In 2010, oncologist Mukherjee released his Pulitzer Prize-winning The Emperor of All Maladies. A sweeping “biography” of both cancer and of our understanding of it, the book explained how cancer is us, and how our genetic inheritance, wracked by time and chance, will eventually bear us away, even if we escape all other perils. Now Mukherjee has tackled that inheritance itself, in a book as beautifully written and as deeply personal. Two of Mukherjee’s uncles and a cousin suffered from mental illnesses. His family history is sobering enough for him to have warned his prospective wife, in case she too should fear—as did Mukherjee’s own father—that “some kernel of illness may be buried, like toxic waste” in the Mukherjee men. (She married him anyway.)

That sense of the personal infuses Mukherjee’s history of the quest to understand humanity’s primal code, the instructions that rule our form, our function and, more than we would wish, our fate. Darwin considered contemporary science’s ignorance the ultimate weak spot in his theory of evolution, mostly because the key figure in working it out was an obscure monk labouring with pea plants in a Czech monastery. But once Gregor Mendel’s experiments became known a century ago, the science of genetics was launched. In the 21st century the human genome was decoded: 20,687 genes, only 1,796 more than a worm, 25,000 fewer than rice. Size doesn’t matter, Mukherjee dryly notes: “It’s not what we have; it’s how we use it.”

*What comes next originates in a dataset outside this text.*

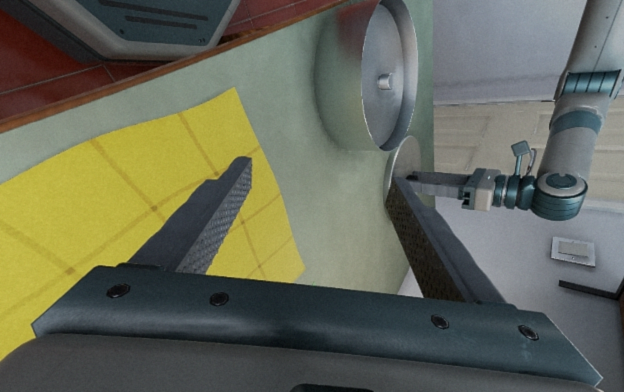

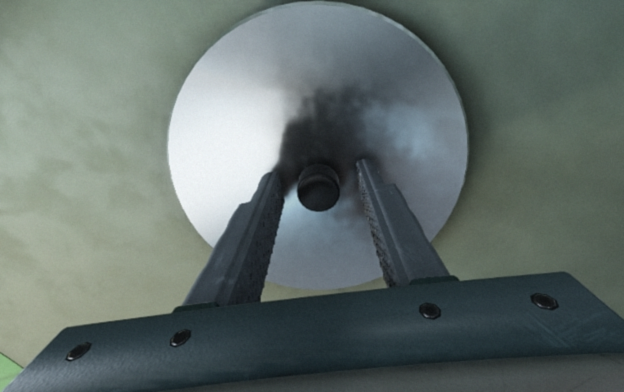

And launched too, were the politics of genetics. The sordid history of eugenics, and not just in Nazi Germany, gets its due treatment in Gene—it’s not yet been 90 years since Oliver Wendell Holmes Jr., writing for the U.S. Supreme Court and declaring that, “Three generations of imbeciles is enough,” permitted the forcible sterilization of Carrie Buck. But Mukherjee’s focus is on the here and now. There are three huge genetic projects on the near horizon. First, to determine what exactly is being encoded, how does it all work together; second, how do we recombine genetic material with precision; third, the mechanics of doing so. Then humans will have the ability—and, we may decide, the responsibility—“to read and write our selves, ourselves.” Given the moral issues and the fact it is mutations that make our genome “poised to evolve and designed to survive,” Mukherjee concludes, that moment of stewardship will be our ultimate test as a species.